By: Christian Switzer
The connection between College Park and Ivanhoe Village is discussed often in present-day Orlando. The North Orange Neighborhood is recognized by the City of Orlando and has a distinct history that calls back to the deep-rooted connections between the two Main Street districts. Today, a small section of the North Orange Neighborhood is actually the Rosemere Historic District and on October 21, 2009, was placed on the National Register of Historic Places. This register is recognized by the US Department of the Interior.
Rosemere is located at East Vanderbilt Street, Cornell Avenue, North Orange Avenue, and East Harvard Street. The neighborhood currently consists of only about fifty-one buildings.
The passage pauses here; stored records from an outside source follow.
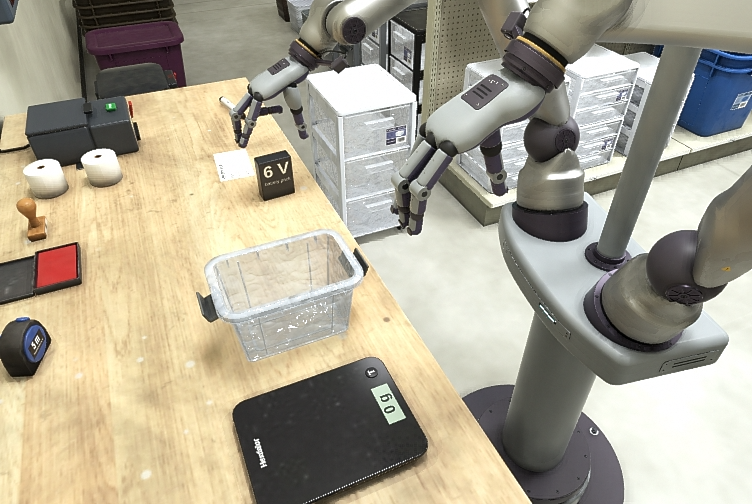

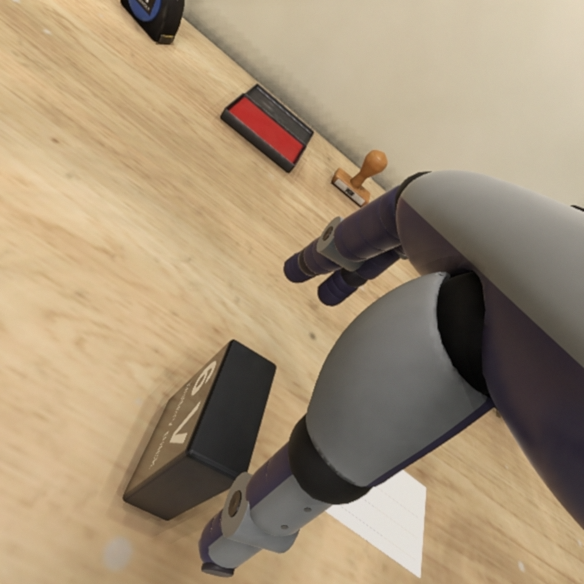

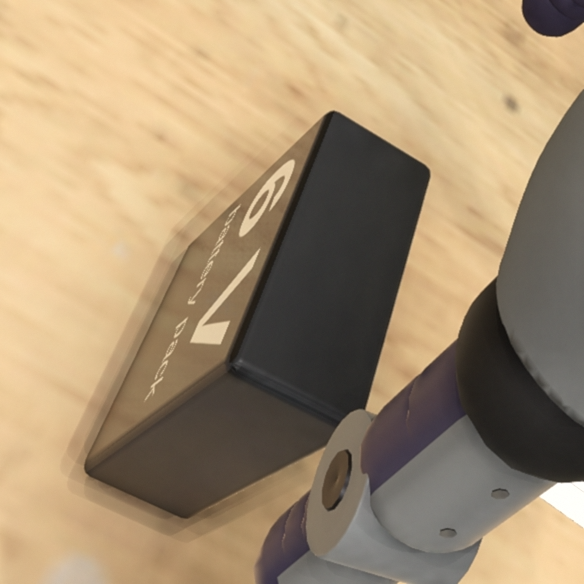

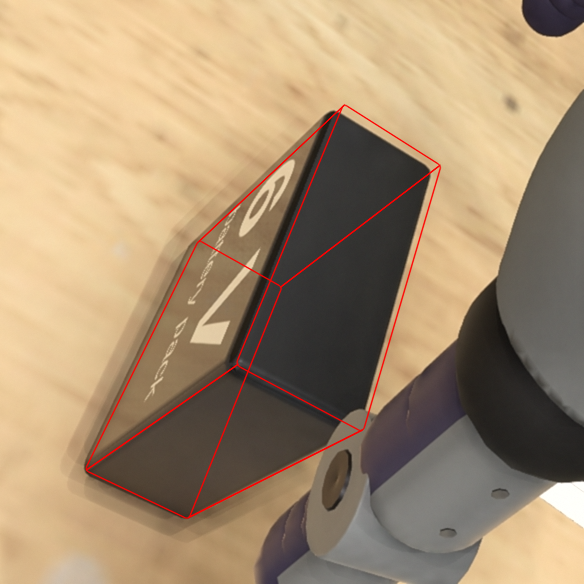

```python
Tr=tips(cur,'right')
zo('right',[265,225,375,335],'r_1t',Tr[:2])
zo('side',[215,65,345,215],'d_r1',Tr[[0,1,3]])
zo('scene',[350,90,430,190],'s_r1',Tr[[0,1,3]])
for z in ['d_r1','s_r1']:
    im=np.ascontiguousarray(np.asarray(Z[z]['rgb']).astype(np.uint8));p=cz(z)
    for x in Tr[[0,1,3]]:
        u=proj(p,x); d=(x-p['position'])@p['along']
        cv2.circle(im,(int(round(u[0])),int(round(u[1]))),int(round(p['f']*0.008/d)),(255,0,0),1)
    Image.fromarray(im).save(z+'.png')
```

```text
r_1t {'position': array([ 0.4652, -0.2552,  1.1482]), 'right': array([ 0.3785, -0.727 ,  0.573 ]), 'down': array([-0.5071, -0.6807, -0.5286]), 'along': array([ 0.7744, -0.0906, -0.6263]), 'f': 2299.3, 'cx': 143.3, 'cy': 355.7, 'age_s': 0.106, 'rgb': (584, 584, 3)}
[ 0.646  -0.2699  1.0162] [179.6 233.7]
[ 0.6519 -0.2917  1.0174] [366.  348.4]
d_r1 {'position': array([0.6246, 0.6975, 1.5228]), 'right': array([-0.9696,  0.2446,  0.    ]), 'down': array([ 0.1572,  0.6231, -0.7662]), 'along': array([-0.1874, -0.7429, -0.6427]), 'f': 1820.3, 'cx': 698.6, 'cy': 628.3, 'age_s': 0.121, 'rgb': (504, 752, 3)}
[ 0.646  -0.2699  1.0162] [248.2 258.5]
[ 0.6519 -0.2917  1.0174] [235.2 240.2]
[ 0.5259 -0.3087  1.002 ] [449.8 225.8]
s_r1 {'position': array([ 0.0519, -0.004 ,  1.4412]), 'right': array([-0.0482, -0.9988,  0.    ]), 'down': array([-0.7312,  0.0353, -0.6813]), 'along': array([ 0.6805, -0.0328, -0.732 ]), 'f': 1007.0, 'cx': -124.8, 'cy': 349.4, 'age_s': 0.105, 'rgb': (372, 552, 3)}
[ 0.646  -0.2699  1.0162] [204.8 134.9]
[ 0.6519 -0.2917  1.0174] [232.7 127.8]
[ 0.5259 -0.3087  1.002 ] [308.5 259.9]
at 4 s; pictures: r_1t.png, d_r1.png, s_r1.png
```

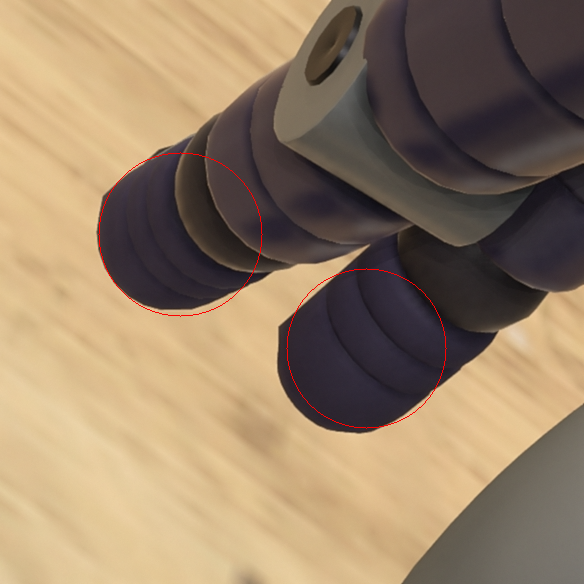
This small and hidden section of the residential neighborhood was the origin of the College Park name—as the college-themed street names made selling houses easy for developers and put the neighborhood in high demand. In 1965, Interstate 4 split a portion of Rosemere and College Park from the rest of the neighborhood and created this outcropping that holds the original historic names of College Park streets, including Yale, Cornell, and Harvard. Walter Washington Rose, the developer of the Rosearden neighborhood east of Downtown Orlando, began the Rosemere subdivision in December 1921.
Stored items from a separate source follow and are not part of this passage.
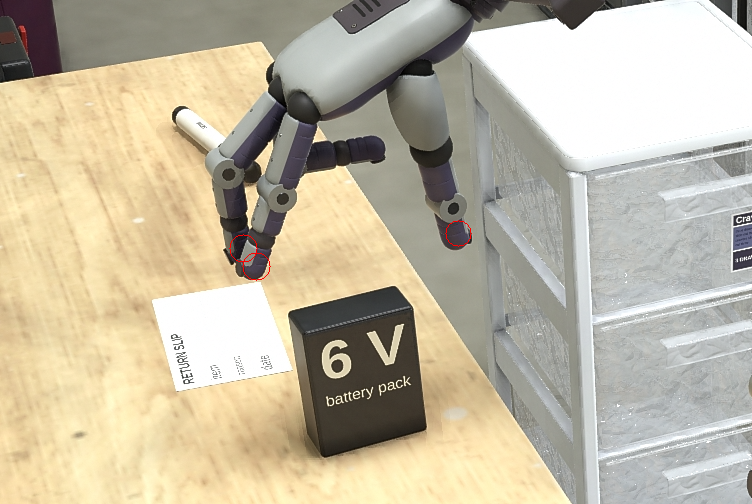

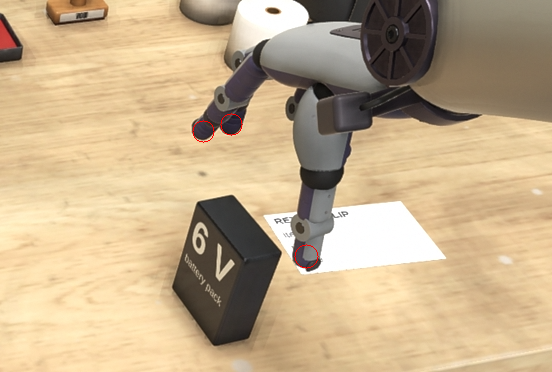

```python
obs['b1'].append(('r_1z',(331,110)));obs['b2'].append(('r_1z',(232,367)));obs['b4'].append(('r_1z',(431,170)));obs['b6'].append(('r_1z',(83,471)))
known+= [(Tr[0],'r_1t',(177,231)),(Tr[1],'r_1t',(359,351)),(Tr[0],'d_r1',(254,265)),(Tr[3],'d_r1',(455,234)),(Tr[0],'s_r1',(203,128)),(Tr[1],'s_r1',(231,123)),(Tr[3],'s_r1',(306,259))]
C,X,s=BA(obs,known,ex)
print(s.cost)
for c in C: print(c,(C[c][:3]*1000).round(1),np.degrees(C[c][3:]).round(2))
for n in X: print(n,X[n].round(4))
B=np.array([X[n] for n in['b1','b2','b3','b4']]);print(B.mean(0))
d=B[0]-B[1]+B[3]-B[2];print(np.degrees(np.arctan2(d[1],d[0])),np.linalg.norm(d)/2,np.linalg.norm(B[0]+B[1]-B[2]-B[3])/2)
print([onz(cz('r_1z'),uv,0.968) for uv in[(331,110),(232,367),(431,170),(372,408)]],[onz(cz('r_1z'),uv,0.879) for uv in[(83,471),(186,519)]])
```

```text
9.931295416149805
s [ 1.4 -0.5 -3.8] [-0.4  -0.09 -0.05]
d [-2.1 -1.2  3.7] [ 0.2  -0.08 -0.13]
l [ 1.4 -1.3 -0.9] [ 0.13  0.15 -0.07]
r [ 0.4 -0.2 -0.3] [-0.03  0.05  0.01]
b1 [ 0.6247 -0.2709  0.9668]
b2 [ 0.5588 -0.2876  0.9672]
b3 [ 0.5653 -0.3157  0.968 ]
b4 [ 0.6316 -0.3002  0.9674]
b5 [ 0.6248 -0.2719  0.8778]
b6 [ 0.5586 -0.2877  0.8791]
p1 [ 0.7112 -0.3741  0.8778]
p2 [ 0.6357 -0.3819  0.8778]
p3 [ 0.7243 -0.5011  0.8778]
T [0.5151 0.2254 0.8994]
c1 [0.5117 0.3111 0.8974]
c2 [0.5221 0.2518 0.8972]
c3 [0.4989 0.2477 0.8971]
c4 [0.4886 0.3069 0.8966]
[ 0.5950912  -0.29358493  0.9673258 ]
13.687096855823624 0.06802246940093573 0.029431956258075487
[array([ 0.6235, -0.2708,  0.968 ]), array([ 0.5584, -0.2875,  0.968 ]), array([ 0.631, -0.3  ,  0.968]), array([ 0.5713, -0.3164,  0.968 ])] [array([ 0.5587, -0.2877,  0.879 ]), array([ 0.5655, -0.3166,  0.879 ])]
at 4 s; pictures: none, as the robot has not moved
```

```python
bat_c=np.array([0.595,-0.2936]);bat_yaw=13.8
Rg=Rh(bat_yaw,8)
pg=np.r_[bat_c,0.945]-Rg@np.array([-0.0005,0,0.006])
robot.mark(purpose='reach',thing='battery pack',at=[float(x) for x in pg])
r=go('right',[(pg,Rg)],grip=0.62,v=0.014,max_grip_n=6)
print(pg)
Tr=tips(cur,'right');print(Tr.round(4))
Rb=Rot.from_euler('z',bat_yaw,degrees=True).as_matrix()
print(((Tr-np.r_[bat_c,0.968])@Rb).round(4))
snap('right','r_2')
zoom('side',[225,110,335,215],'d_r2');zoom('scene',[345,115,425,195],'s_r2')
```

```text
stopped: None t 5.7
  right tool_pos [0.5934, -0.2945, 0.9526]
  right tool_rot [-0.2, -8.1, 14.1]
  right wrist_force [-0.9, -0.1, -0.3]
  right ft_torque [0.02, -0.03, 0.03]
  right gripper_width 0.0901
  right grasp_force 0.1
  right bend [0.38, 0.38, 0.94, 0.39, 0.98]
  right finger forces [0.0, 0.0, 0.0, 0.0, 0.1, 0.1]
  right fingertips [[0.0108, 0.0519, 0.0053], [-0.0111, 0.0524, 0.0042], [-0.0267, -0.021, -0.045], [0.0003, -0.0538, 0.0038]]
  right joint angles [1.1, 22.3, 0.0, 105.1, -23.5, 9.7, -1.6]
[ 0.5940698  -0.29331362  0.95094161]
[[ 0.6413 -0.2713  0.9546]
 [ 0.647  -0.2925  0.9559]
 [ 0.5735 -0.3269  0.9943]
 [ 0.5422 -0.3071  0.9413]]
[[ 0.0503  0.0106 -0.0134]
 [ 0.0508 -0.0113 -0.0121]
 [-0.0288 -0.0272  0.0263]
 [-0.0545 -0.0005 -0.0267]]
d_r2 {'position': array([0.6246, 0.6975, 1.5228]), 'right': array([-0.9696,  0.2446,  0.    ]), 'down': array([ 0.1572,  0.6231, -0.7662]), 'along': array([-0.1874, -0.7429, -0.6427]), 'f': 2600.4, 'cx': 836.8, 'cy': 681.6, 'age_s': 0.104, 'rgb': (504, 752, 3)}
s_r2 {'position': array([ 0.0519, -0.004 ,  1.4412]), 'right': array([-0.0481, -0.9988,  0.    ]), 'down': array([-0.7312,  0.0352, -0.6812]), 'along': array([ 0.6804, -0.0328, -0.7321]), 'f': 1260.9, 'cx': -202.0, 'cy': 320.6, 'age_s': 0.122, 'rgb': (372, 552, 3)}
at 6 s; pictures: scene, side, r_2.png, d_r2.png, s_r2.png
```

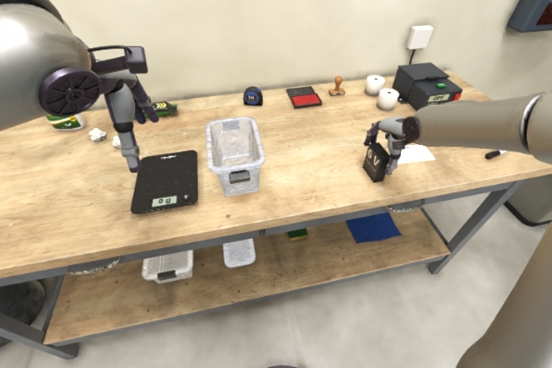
Grace Hagedorn was dedicated to historic preservation. We can thank for her for submitting Rosemere to the National Register of Historic Places. You can find many of the classic College Park style homes in this small neighborhood including American Foursquare, Bungalow, Colonial Revival, Dutch-Colonial Revival, Minimal Traditional, Mission, Modern Movement, Ranch and Tudor Revival architectural styles. Though we are now split by the ever-enlarging I-4, College Park and Ivanhoe Village are sister districts with deep roots.